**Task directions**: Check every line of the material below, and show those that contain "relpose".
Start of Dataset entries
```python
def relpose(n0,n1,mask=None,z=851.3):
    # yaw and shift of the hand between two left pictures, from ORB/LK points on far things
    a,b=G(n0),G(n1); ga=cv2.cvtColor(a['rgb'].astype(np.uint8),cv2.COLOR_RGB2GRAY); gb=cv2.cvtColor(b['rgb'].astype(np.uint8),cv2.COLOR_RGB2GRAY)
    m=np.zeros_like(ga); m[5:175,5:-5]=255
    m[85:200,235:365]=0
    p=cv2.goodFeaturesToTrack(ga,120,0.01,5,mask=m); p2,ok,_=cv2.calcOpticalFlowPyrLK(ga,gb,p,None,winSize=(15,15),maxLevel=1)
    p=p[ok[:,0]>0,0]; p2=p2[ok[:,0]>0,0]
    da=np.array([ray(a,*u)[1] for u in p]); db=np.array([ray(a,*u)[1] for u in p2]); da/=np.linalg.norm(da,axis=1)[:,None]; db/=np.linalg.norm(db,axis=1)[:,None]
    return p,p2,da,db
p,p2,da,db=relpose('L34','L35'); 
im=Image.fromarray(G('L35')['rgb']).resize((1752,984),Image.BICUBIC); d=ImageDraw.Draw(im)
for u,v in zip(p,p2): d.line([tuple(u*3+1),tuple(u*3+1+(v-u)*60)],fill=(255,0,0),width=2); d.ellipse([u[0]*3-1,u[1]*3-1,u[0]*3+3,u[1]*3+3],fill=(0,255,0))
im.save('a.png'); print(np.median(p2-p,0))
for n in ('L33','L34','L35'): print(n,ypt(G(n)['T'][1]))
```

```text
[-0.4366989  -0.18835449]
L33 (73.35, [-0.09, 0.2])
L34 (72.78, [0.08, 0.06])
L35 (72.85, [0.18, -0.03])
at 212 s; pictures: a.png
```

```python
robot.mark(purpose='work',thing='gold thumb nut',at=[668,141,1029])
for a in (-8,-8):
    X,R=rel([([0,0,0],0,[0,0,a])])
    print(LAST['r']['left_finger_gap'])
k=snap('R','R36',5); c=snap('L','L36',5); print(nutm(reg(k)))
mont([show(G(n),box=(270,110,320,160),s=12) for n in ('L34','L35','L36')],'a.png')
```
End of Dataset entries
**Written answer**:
def relpose(n0,n1,mask=None,z=851.3):
p,p2,da,db=relpose('L34','L35'); 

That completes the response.